Six
antigen preparations of bovine leukemia virus, including affinity-purified
glycoprotein gp51, gradient-purified fetal lamb kidney-bovine leukemia virus
antigen, and four crude
antigens, were used in combination with several groups of cattle sera, for the evaluation of electrophoretic immunoblotting as a serological test method. Sera (89) from cattle naturally-infected with
bovine leukosis virus, a panel of reference sera from infected and uninfected cattle (18), and serial bleedings from experimentally-infected cows (4) were used. Major differences between the six
antigen preparations were observed in their reactivity with the various sera. The immunological variabilities of these
antigens were confirmed further by their reactions with a gp51-specific
monoclonal antibody. The known immunodominant gp51 failed as a reliable
indicator for the serological status of the sera in blots when compared to the results on the same sera, two gp51-specific ELISAs and the
agar gel immunodiffusion test were used as reference tests.

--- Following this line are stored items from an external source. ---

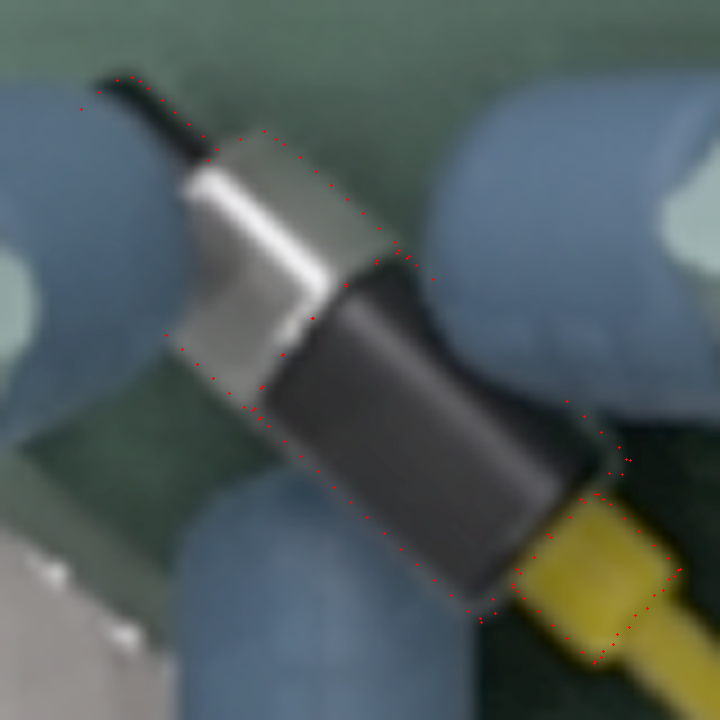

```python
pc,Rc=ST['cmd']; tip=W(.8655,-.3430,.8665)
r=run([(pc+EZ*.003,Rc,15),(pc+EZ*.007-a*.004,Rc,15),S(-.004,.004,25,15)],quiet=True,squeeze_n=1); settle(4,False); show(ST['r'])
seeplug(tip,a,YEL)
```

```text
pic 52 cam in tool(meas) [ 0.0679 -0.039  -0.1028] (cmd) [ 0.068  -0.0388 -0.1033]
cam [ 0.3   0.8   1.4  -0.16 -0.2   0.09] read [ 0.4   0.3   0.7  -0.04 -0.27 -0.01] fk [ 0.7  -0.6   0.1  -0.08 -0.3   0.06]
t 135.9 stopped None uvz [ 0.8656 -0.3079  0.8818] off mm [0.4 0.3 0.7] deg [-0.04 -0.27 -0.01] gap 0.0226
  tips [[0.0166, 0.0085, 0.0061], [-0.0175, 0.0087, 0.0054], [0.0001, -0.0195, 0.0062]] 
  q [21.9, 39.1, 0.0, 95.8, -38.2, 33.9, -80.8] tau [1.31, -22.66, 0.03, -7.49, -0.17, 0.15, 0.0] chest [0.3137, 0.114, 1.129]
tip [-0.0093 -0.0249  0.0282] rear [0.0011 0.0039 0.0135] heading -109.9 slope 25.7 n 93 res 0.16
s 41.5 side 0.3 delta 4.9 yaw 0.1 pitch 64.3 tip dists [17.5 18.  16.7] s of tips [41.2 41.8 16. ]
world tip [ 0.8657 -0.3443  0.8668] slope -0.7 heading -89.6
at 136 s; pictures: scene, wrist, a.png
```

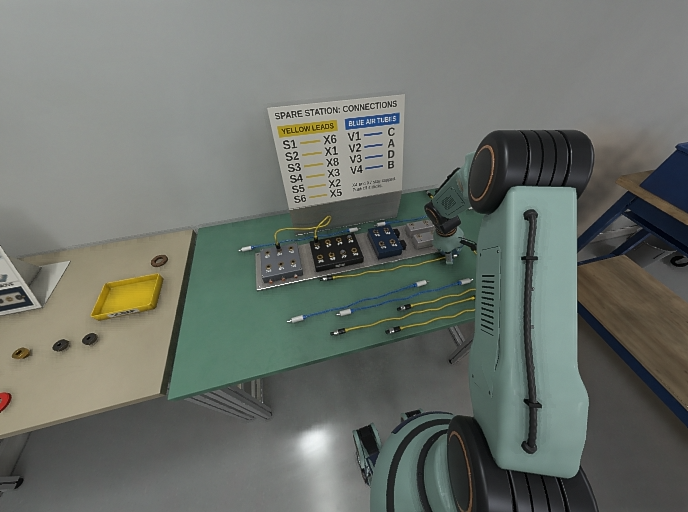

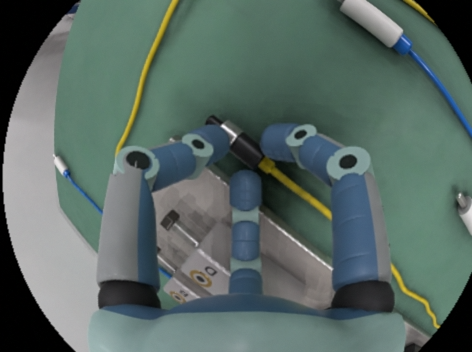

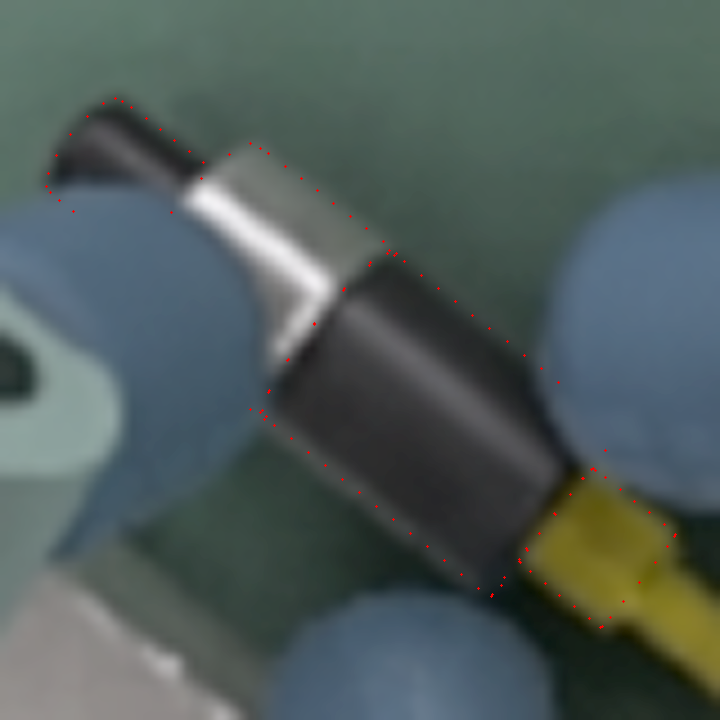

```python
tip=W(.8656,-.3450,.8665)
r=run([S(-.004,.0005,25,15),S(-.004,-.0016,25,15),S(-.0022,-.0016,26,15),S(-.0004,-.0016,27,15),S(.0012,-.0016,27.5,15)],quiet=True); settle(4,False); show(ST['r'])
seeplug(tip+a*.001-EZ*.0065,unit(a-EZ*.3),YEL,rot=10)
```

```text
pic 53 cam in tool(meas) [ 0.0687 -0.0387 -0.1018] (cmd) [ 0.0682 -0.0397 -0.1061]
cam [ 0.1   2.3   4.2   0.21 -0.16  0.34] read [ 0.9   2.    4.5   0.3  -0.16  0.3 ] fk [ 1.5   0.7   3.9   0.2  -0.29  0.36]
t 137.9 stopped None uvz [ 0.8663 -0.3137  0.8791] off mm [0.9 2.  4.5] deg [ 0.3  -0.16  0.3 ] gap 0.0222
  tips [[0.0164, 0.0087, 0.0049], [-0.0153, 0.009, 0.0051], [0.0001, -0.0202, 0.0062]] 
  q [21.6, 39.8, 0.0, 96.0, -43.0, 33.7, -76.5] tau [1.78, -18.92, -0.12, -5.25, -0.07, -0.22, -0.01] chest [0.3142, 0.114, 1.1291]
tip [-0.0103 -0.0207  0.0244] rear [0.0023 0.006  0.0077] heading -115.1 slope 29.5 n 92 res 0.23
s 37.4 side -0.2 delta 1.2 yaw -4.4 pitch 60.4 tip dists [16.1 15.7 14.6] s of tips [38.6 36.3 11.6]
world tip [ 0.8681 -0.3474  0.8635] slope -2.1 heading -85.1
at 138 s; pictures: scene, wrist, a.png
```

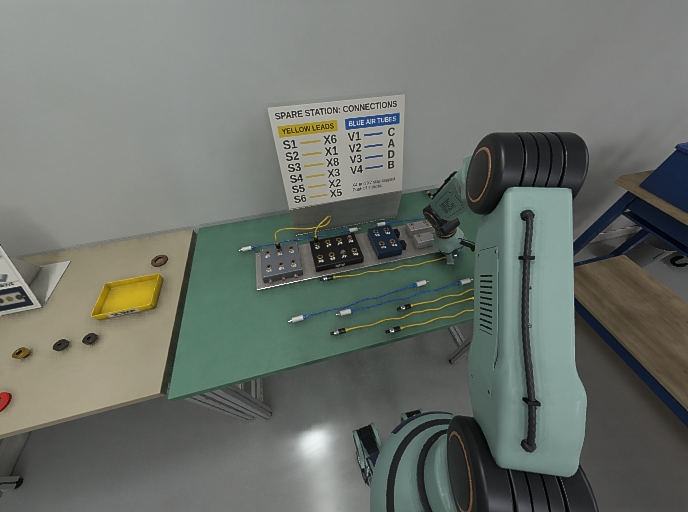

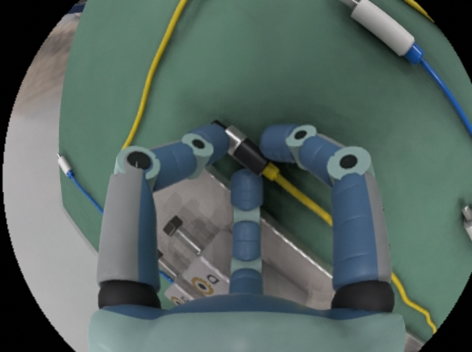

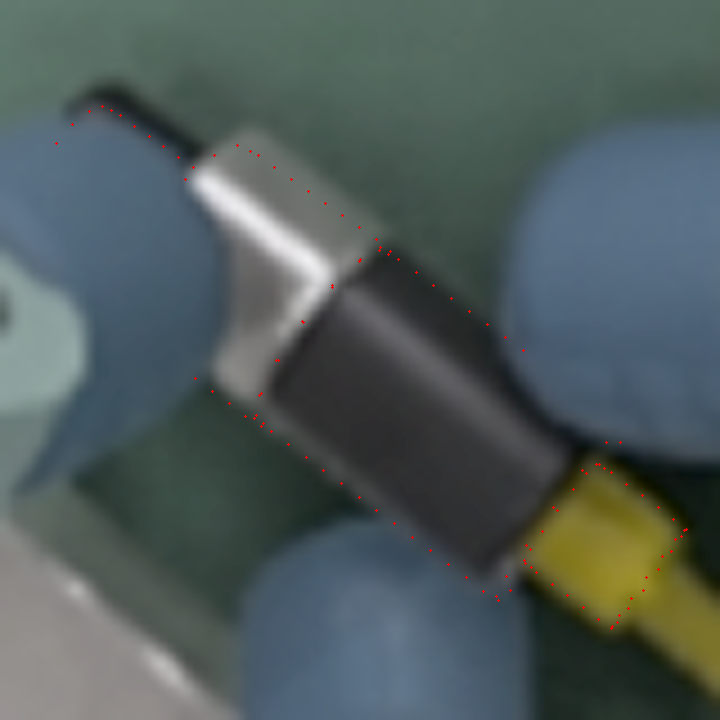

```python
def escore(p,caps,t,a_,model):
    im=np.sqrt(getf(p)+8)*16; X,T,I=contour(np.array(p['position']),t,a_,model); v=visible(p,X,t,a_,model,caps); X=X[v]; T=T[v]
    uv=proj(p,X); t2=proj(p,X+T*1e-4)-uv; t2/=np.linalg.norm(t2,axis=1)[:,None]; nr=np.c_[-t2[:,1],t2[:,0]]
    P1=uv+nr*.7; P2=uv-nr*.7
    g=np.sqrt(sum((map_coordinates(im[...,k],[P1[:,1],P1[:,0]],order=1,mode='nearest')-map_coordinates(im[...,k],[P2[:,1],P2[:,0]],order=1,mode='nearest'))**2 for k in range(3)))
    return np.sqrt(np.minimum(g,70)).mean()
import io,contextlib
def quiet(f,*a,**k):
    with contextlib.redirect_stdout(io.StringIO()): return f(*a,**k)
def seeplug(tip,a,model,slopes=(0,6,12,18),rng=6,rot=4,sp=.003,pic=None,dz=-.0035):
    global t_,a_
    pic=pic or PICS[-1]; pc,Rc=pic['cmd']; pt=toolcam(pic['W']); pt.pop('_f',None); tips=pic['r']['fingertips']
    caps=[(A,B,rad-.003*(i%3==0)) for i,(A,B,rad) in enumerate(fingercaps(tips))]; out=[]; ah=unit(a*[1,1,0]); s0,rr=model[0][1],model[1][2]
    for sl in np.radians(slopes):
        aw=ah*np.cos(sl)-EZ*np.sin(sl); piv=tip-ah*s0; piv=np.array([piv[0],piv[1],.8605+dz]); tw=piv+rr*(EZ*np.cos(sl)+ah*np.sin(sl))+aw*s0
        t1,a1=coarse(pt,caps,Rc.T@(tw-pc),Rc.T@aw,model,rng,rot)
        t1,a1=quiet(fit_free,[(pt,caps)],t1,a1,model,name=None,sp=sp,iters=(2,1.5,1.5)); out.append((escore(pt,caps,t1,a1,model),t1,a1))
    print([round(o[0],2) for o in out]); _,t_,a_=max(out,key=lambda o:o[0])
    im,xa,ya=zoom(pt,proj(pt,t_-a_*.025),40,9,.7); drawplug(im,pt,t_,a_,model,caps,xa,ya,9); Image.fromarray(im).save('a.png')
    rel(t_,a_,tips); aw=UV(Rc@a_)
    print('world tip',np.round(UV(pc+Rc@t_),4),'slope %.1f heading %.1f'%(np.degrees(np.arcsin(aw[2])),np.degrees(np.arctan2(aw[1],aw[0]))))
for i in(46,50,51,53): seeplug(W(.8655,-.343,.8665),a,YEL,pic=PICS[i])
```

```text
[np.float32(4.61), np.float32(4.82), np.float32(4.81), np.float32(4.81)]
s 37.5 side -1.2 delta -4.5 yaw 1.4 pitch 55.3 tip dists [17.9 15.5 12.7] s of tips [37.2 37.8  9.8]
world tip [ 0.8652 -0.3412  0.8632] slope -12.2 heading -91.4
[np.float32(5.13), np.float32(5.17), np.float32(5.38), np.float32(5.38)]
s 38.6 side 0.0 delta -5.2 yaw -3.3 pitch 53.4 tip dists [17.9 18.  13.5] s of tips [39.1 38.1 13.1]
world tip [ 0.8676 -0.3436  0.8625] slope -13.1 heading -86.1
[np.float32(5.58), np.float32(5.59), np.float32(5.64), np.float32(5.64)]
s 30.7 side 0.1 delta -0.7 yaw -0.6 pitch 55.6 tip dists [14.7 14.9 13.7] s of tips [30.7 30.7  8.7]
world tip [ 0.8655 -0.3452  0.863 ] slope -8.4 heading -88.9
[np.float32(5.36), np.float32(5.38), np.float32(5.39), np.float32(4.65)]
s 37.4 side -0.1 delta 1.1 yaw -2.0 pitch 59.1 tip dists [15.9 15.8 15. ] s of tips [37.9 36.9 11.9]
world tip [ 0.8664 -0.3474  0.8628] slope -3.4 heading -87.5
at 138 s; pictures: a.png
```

There was a lack of staining of gp51
antigen by many sera, probably due to the labile nature of the gp51 molecule. On the other hand, non-specific staining in the gp51 region appeared with high frequency in some
antigens. Antibody staining of the internal
viral protein p24 correlated well with the results of the three reference tests. Other bands stained infrequently and were of no diagnostic value.